Capitu e Lima Barreto - Um Conto Sobre A Inveja
Naquela hora da manhã já era possível encontrá-lo no Bar Papagaio, embora costumasse tomar cedo o bonde para a cidade. O passeio à rua do Ouvidor era um hábito. Antes tornava obrigatória à passagem no bar para uma talagada de parati. Abria o ânimo, enchia-lhe de coragem para a visita que pensava em realizar, apesar de contrariado, ao seu rival, porque não gostava nada da idéia de encontrá-lo.

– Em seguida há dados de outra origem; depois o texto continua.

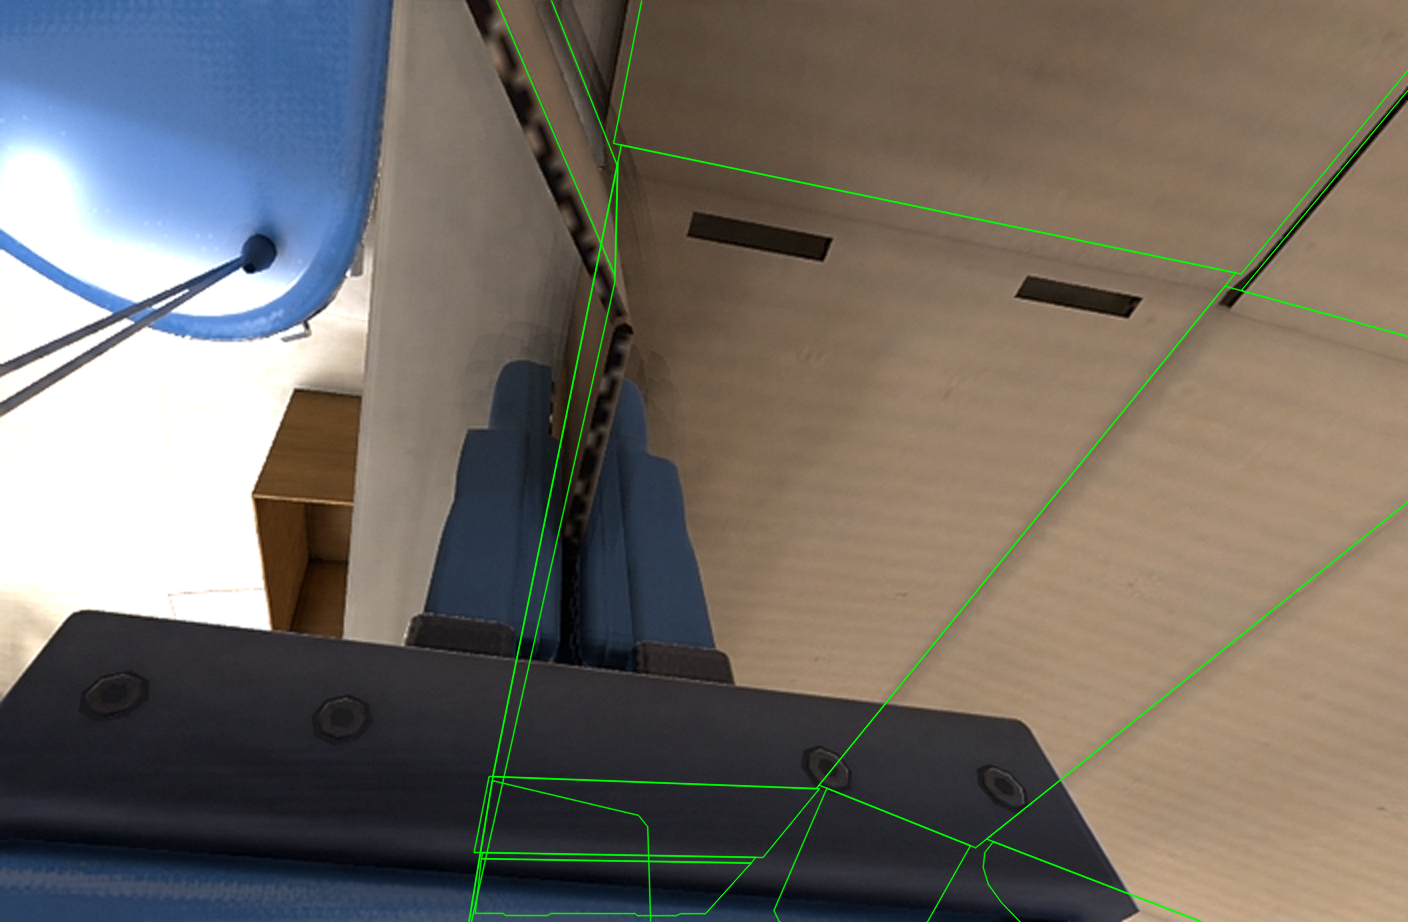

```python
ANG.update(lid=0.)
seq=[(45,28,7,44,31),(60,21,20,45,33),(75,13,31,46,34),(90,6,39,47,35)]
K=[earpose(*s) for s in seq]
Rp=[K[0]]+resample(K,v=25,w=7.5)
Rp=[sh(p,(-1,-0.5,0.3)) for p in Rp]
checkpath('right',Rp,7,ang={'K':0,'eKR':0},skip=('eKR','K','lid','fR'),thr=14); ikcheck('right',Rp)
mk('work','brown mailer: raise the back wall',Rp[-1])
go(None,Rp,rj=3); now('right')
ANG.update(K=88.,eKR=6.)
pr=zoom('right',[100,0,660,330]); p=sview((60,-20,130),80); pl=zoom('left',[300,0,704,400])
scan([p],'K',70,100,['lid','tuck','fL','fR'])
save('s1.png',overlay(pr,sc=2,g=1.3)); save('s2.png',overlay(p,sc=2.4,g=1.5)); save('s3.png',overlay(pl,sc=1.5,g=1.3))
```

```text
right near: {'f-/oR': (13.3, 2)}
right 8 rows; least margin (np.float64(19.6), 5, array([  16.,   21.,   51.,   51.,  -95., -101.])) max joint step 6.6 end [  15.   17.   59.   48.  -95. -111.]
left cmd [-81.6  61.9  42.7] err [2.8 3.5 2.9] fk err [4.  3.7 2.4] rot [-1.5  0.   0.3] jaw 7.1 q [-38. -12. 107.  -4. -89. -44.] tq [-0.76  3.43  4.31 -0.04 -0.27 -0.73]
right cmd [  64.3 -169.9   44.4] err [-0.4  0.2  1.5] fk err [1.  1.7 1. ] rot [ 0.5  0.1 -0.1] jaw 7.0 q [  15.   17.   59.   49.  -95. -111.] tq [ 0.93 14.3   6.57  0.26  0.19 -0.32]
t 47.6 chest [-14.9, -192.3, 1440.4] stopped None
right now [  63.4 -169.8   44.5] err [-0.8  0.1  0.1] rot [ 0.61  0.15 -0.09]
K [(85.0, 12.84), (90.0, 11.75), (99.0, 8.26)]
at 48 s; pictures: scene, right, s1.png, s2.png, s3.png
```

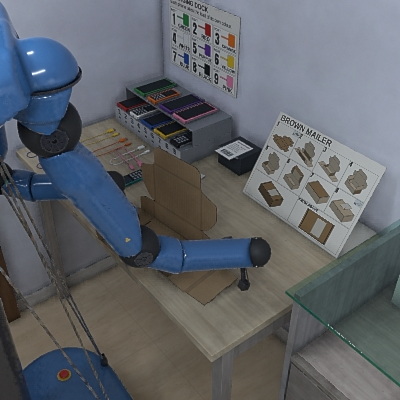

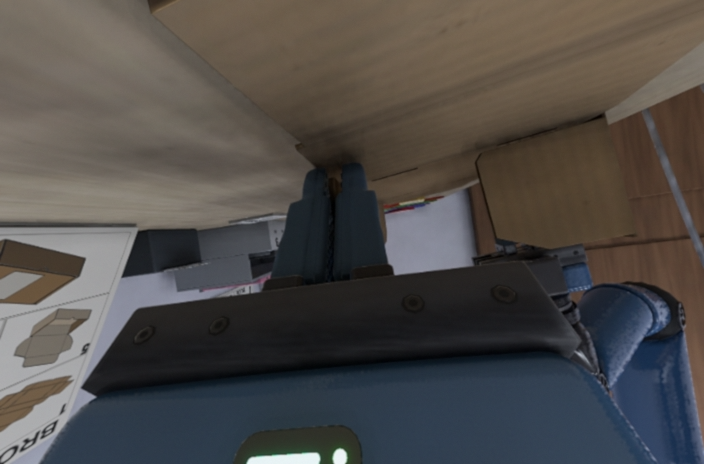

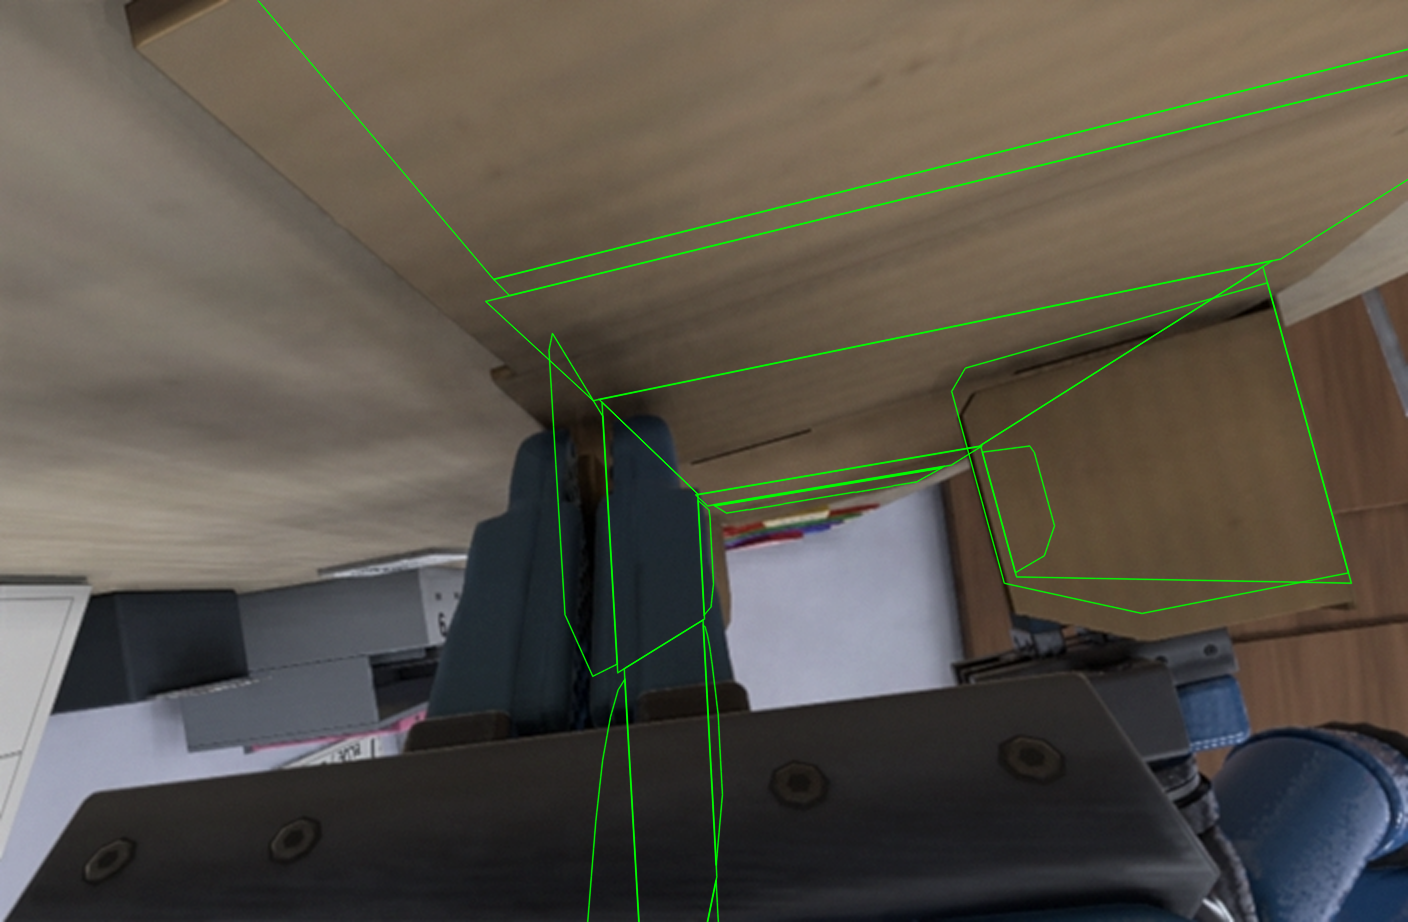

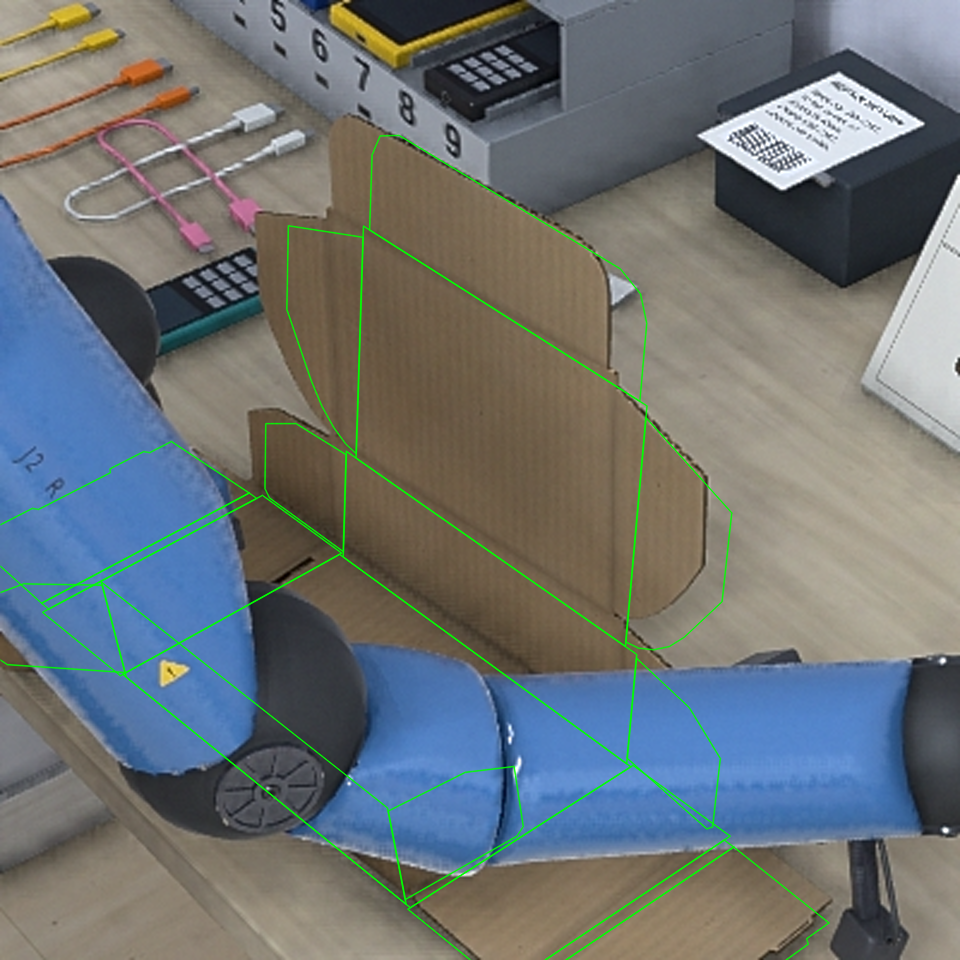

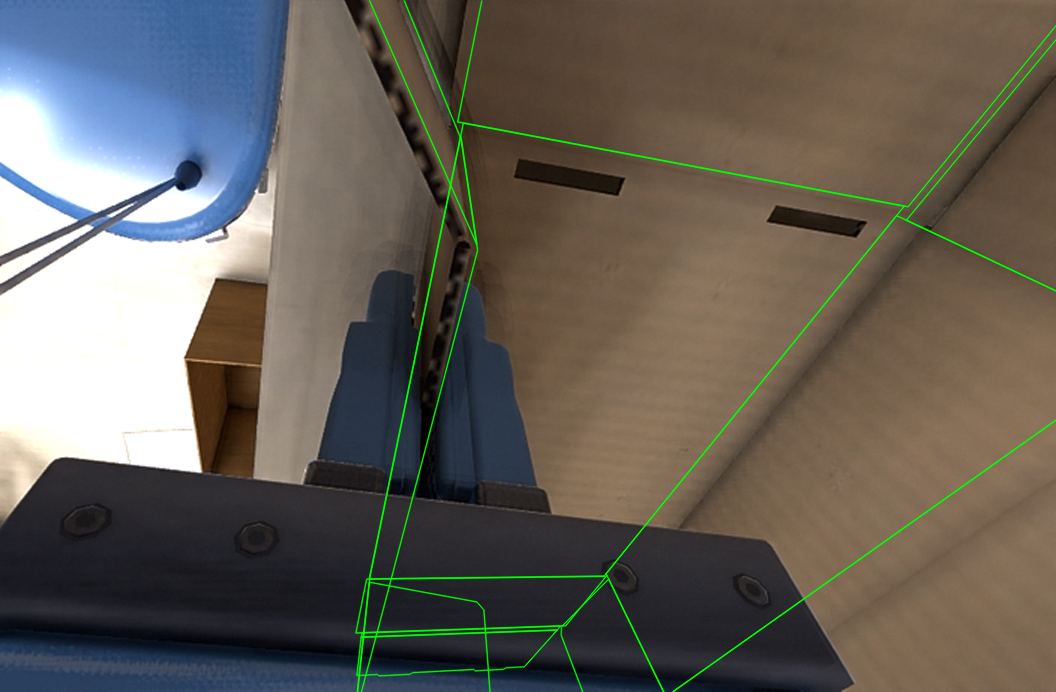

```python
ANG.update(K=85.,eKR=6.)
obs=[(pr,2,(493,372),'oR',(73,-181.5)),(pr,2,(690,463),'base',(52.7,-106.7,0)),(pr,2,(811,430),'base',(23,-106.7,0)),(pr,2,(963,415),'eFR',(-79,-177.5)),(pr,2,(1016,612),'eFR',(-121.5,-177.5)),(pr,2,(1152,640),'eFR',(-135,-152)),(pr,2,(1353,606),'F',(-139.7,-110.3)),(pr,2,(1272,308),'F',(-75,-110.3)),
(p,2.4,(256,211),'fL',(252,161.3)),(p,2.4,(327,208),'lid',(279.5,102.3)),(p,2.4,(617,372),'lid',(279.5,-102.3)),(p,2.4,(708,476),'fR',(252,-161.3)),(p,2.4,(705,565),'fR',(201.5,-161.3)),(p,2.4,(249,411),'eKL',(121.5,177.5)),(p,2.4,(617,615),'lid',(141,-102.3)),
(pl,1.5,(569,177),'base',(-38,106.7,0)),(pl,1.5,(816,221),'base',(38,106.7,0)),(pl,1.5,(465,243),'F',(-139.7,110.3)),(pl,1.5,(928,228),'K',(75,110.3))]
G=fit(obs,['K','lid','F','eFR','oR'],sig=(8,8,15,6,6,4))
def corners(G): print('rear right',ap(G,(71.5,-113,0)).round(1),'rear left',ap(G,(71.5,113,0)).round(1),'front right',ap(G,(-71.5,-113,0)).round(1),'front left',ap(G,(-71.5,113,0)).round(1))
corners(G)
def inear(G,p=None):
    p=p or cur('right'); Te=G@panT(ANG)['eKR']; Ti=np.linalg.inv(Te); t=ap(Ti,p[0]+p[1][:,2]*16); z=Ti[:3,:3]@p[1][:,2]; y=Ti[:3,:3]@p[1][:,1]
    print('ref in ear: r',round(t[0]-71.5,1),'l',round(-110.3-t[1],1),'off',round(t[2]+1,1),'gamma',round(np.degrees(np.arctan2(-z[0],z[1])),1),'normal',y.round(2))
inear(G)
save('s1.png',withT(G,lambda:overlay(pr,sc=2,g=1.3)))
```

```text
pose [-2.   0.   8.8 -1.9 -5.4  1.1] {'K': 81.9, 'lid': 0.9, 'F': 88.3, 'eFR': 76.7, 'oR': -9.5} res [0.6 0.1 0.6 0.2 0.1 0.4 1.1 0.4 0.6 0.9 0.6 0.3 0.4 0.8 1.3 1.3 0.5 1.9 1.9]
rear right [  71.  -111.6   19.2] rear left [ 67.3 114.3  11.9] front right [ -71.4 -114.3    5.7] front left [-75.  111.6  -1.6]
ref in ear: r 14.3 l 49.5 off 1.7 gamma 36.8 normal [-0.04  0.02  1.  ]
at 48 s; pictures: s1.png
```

Ajeitou como pode as roupas amarfanhadas. Não saberia como explicar o estado lamentável de seu traje, mas não se importaria com isso. Às favas com a opinião alheia, bastava-se a si mesmo e não pretendia ir à casa de um consultor de moda para pedir-lhe sua impressão sobre sua maneira de vestir. A gravata não encontrava lugar, apertada como estava ao seu pescoço. Era como uma serpente que o estrangulasse. Castro o novo proprietário do bar, estranhou um bocado a farda àquela hora da manhã, pensou que Afonso estava metido em uma embrulhada como as muitas em que se costumava envolver e estivesse prometido à delegacia ou ao hospício. Serviu a dose de parati e se enfiou a observá-lo, distante, para não espantar a mosca – como se dizia.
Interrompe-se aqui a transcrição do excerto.